UW-WSU Collaboration and Yakima River Trip

This spring, University of Washington’s Future Rivers NRT teamed up with Washington State University’s Rivers, Watersheds, and Communities NRT to connect and share ideas, resources, and research grounded in a mutual focus of enhancing freshwater science in the state of Washington.

Facilitating Advanced Training

Current Future River student Emma Boudreau received support funding to participate in the CUAHSI Snow Measurement Field School in Bretton Woods, New Hampshire this past winter. In this course, she received fundamental training in making and analyzing snow measurements like depth, density, water equivalence, grain shape, stratigraphy, temperature, and hardness.
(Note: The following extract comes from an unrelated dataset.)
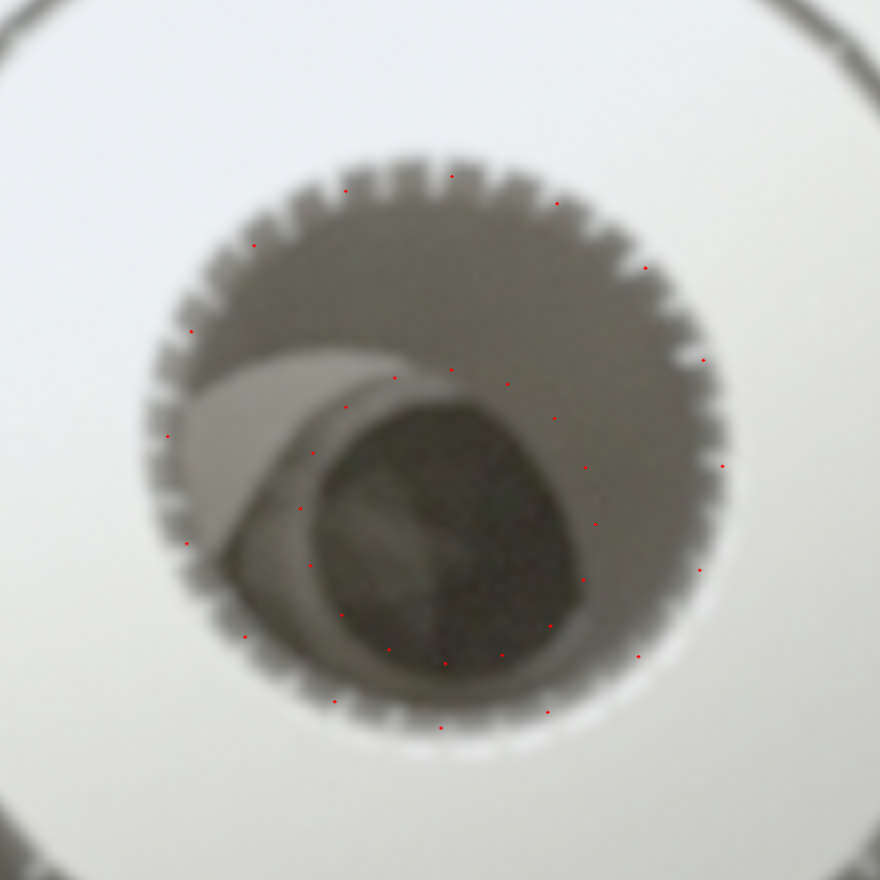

Future Rivers Elwha River Summer Institute

In late August, our 2022/23 Future Rivers trainees spent a week in the field learning about the Elwha dam removal and subsequent restoration efforts. The group shared toured the lower and upper dam removal sites, the mouth of the Elwha, and Lake Crescent; visited the Elwha Klallam Museum; watched and discussed the movie Return of the River with the Co-Directors; and heard from guest speakers representing the Lower Elwha Klallam Tribe, WDFW, NPS, and USGS. Participants are currently working to co-create a visual storytelling product resulting from their experience covering wildlife, revegetation, food soverignty, fisheries, and human health.